Зима священная
Балет Монте-Карло показал постапокалиптическое будущее
В Монте-Карло на сцене Форума Гримальди состоялась мировая премьера балета Жан-Кристофа Майо «Abstract / Life», поставленного им на музыку Брюно Мантовани, написанную специально для этой постановки в рамках фестиваля «Весна искусств». Пару премьере составил «Скрипичный концерт» Стравинского / Баланчина. Из Монте-Карло — Татьяна Кузнецова.
Событие по местным меркам исключительное: глава Балета Монте-Карло Жан-Кристоф Майо впервые в жизни сочинил балет на музыку, которую выбирал не сам. Более того, даже не слышал ее до того, как согласился на постановку. Возможно, хореографа вдохновила сама идея о создании балета специально для него — по примеру исторических постановок Чайковского—Петипа или Стравинского—Баланчина. Для закрепления ассоциативной связи в первой части вечера был показан «Violin Concerto» Стравинского, который, правда, композитор сочинил вовсе не для балета, зато Баланчин ставил дважды — канонической признана версия 1972 года, представленная New York City Ballet (NYCB).
Балет Монте-Карло взялся за Баланчина впервые после 18-летнего перерыва. Довольно смелый шаг: многонациональная труппа, набранная из представителей различных школ и заточенная под хореографию своего худрука, может похвастаться эмоциональностью, пластичностью, но не единообразной выучкой, тем более баланчинской, неоклассической. Артистов спасла жизнерадостность, а также солисты с советской и американской школой: Екатерина Петина, Виктория Ананян, Матей Урбан и Кристиан Творзянски. Последний, чистокровный «баланчинец», учившийся и танцевавший в NYCB, задавал тон. Маленький, шустрый, чрезвычайно активный, он разыгрывал абстракции Баланчина как комические драмбалетные новеллы. В первом дуэте («Aria I», где, по замыслу Баланчина, балерина едва ли не выше своего партнера) он противостоял долговязой Деборе ди Джованни с отвагой Кота в сапогах. Подчеркивал легкую оторопь, когда железный пуант балерины вонзался ему в горло, деятельно поощрял ее акробатические труды в «мостиках», слегка пугался, когда партнерша выстреливала ногой в арабеске в пяти сантиметрах от его лица,— «мистер Би» в его трактовке представал большим шутником. Нежданно вскрывшиеся пикантные подробности абстрактной, казалось бы, хореографии отвлекали от частных несовершенств исполнения.

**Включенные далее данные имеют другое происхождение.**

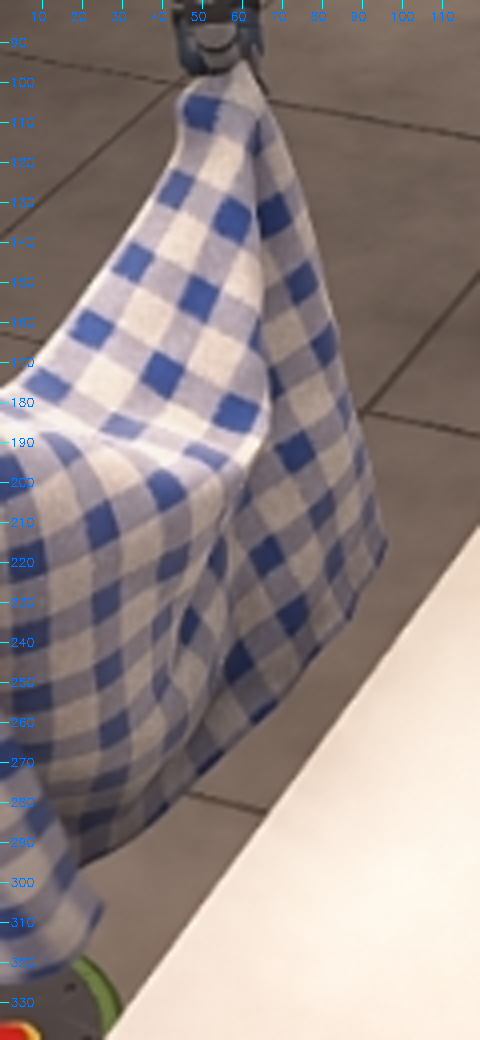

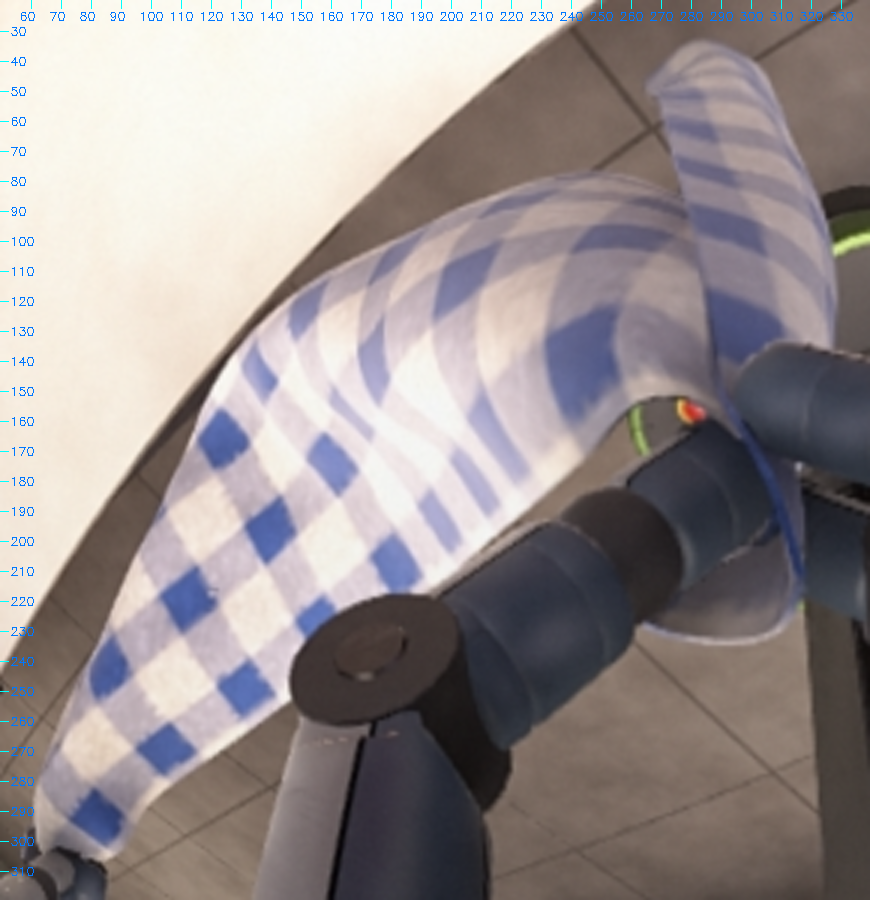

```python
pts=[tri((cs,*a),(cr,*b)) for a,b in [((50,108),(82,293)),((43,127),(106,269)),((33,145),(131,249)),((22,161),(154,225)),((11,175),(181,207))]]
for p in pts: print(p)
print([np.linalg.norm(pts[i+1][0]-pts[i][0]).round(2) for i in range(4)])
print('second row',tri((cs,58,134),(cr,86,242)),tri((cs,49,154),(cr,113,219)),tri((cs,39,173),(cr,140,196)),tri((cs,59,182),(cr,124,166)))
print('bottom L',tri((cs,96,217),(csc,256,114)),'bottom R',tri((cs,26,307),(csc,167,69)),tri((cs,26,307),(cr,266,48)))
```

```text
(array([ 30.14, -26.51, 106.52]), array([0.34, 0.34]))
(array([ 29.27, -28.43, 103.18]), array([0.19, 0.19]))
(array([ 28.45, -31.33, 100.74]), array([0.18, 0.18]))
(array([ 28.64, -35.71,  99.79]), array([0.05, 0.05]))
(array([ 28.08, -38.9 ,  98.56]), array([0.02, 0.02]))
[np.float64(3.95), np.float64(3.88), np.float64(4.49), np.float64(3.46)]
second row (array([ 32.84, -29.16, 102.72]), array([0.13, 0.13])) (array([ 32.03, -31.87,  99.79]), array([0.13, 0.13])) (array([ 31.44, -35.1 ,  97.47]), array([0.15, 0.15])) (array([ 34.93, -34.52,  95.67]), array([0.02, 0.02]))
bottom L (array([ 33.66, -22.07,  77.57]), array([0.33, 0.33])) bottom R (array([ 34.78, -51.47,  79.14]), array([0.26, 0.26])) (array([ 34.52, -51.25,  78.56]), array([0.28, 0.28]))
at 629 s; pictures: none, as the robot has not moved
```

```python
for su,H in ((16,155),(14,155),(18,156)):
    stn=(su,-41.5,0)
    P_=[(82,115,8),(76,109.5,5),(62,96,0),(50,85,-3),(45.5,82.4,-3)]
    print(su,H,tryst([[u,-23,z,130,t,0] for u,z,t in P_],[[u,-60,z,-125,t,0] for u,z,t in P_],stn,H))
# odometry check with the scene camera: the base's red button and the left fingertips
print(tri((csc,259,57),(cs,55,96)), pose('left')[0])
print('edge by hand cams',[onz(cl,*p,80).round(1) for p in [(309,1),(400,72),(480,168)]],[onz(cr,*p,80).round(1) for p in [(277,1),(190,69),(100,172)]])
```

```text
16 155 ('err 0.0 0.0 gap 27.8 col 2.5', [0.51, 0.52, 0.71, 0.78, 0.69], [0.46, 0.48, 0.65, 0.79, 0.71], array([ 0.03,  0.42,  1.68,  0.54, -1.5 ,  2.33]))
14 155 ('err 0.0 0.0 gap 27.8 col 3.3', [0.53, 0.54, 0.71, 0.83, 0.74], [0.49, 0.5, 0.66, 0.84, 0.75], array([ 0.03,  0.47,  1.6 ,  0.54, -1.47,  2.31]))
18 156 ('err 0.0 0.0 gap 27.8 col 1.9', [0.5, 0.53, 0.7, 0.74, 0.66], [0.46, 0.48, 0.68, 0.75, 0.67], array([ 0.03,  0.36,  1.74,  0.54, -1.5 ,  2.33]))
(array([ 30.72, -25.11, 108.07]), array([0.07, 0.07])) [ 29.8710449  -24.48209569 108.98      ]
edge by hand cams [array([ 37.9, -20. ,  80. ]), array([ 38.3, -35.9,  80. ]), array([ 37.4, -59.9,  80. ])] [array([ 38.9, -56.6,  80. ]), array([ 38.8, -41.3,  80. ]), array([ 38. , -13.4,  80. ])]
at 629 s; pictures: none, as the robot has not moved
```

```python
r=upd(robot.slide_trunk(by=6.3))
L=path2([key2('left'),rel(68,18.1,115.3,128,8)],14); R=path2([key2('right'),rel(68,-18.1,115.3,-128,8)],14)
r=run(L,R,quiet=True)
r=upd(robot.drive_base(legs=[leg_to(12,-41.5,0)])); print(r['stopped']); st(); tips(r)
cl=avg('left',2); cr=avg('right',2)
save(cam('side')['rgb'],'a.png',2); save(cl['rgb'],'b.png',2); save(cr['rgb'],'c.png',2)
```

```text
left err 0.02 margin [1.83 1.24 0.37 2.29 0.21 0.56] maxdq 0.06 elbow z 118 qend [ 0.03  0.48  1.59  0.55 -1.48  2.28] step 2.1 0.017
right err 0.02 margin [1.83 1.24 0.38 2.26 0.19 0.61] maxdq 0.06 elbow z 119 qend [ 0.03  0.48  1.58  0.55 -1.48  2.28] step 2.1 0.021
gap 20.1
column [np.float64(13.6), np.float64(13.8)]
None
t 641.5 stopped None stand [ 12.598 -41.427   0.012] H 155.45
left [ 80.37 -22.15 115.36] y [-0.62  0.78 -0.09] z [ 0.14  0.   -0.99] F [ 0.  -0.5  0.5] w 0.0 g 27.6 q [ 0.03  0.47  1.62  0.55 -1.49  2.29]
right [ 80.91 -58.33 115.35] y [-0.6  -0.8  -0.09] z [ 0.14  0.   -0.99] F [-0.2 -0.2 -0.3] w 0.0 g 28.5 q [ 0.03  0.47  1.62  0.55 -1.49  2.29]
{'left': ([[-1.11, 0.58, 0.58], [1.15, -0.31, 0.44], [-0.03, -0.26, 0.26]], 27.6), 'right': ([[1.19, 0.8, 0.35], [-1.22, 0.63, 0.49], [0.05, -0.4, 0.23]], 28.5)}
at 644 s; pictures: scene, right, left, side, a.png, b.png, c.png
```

Хронометраж балета Брюно Мантовани в два раза больше, чем у Стравинского. Его мрачная «Абстракция» накатывает этакими волнами: сольные стоны виолончели, то интимные, то душераздирающие, поглощает оркестр, постепенно повышая свой голос до вопля, его снова сменяет виолончель — и так почти 50 минут, освобожденных от старомодного мелодизма и традиционной метроритмической структуры. Жизнелюб Майо, добавив к «Abstract» слово «Life», поставил спектакль о жизни, хотя бы и после всемирной катастрофы. Художница Эме Морени разбросала по сцене обломки алюминиевых скал, будто оплывших от запредельных температур, свесила с колосников фаллический сталактит, а человечество обрядила в бронзово-прозрачные комбинезоны, обтягивающие, как вторая кожа.

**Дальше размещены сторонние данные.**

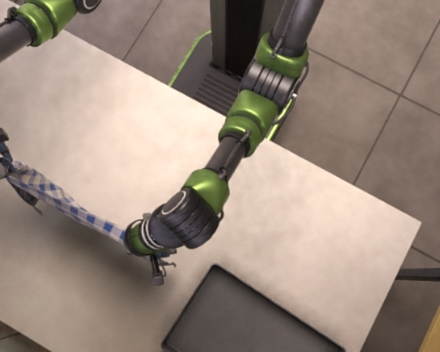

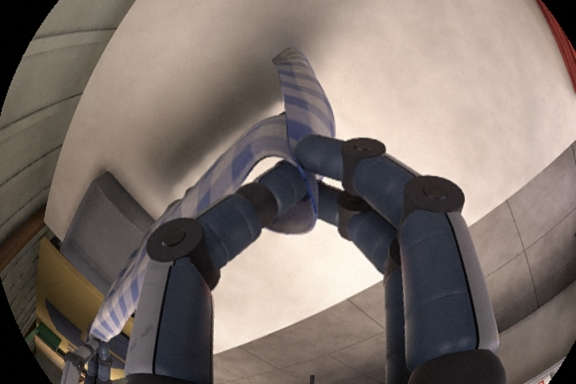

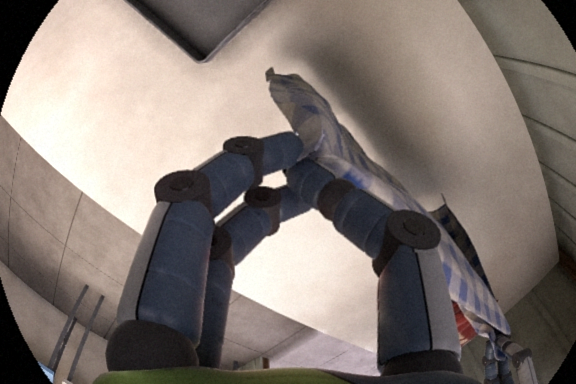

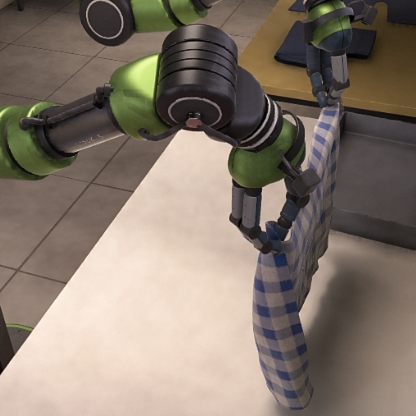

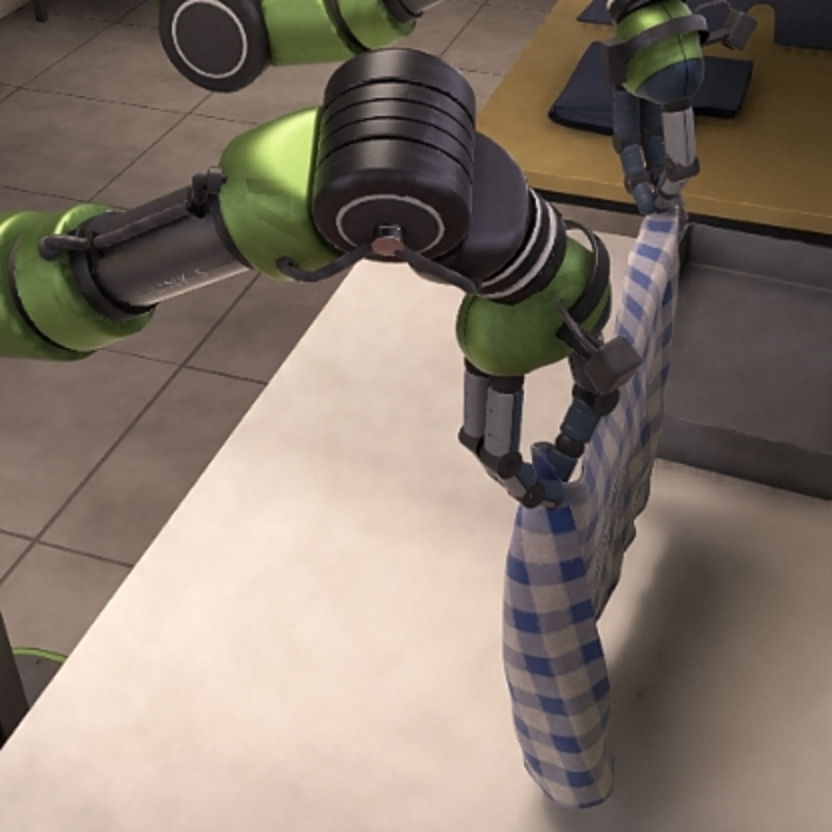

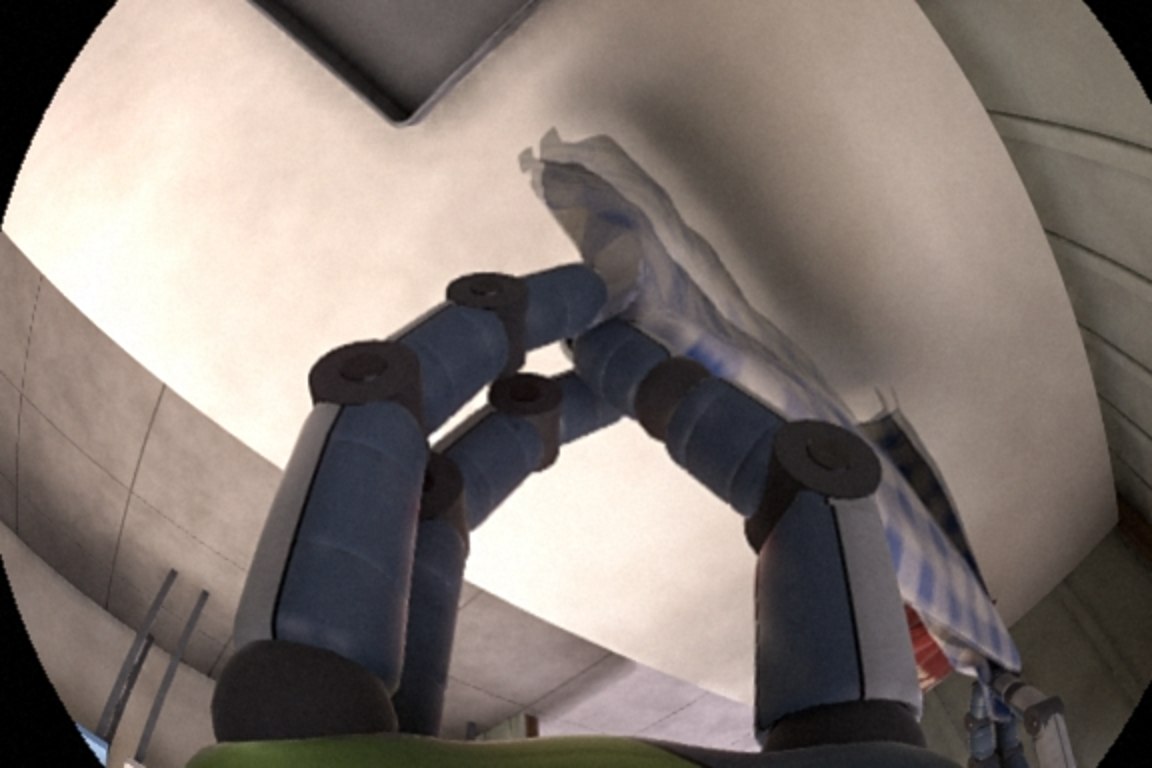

Поначалу это похоже на «Весну священную» все того же Стравинского — только после заката, а не на заре человеческой эры: мужчины меряются силами, женщины проскальзывают стайками, составляются и распадаются эффектные группы, возникает первый разнополый дуэт, обильный сложносочиненными поддержками и взаимным напряжением. Но «Абстракция» Мантовани, похоже, отрицает само движение — и как художественный прием, и как способ жизни. Так что хореографу приходится вновь и вновь сталкивать массы в оркестровых кульминациях и снова отступать под виолончель к медитативным трио, секстетам или монологам солистки (Мимоза Коике), которая тут (в отличие от «Весны священной») отнюдь не жертва, а проповедница всеобщего мира, что отнюдь не вдохновляет автора на яркую хореографию.

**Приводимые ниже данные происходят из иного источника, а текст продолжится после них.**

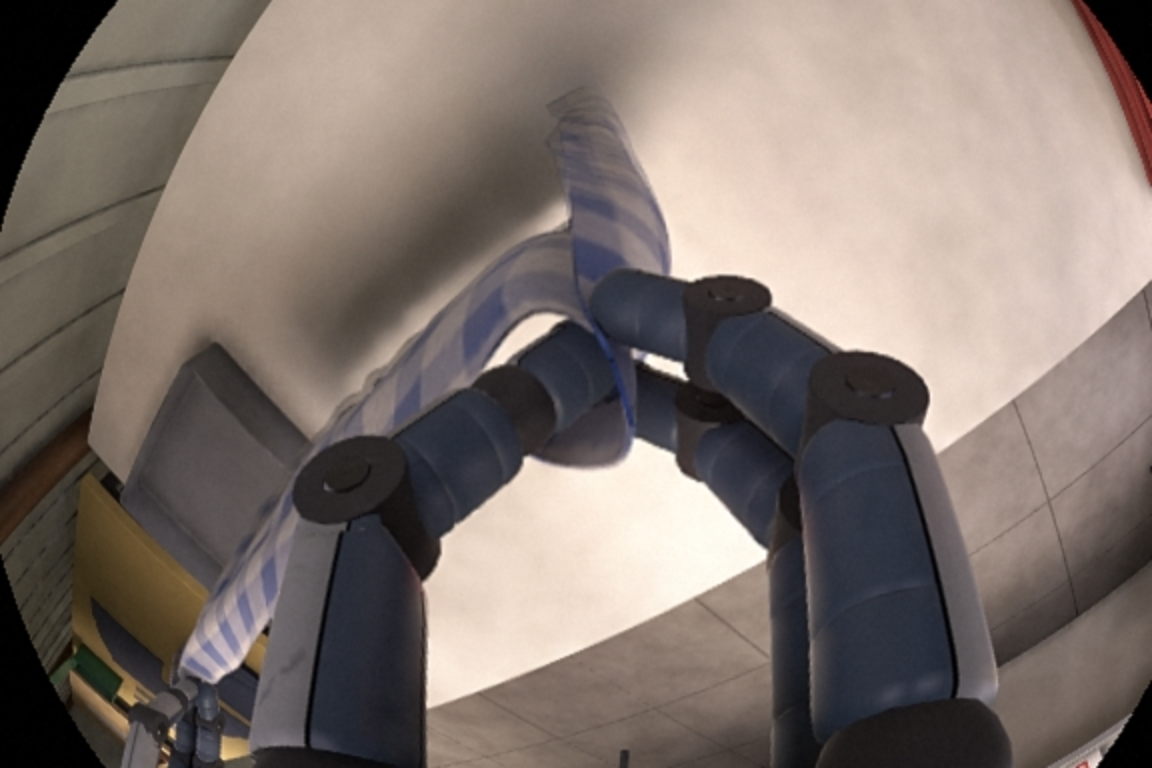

Дрейфующая туда-сюда музыка в конце концов порождает и танец, похожий на плавание. Возникают и персонажи будто из подводного царства: в почти полной тьме светятся гребнями какие-то морские коньки, поблескивают щупальцами актинии, группируются светящиеся водоросли. Хореограф, будто жалея свою публику, привычную к увлекательным спектаклям, явно хочет развлечь ее с помощью визуальных эффектов, несмотря на то, что свою локальную хореографическую задачу он уже выполнил: заполнил непрерывным, связным, подчас весьма изобретательным танцем 48 минут чистого времени. Правда, в отличие от Баланчина со Стравинским и Петипа с Чайковским, соавторы «Абстракции / Жизни» явно не сошлись темпераментами.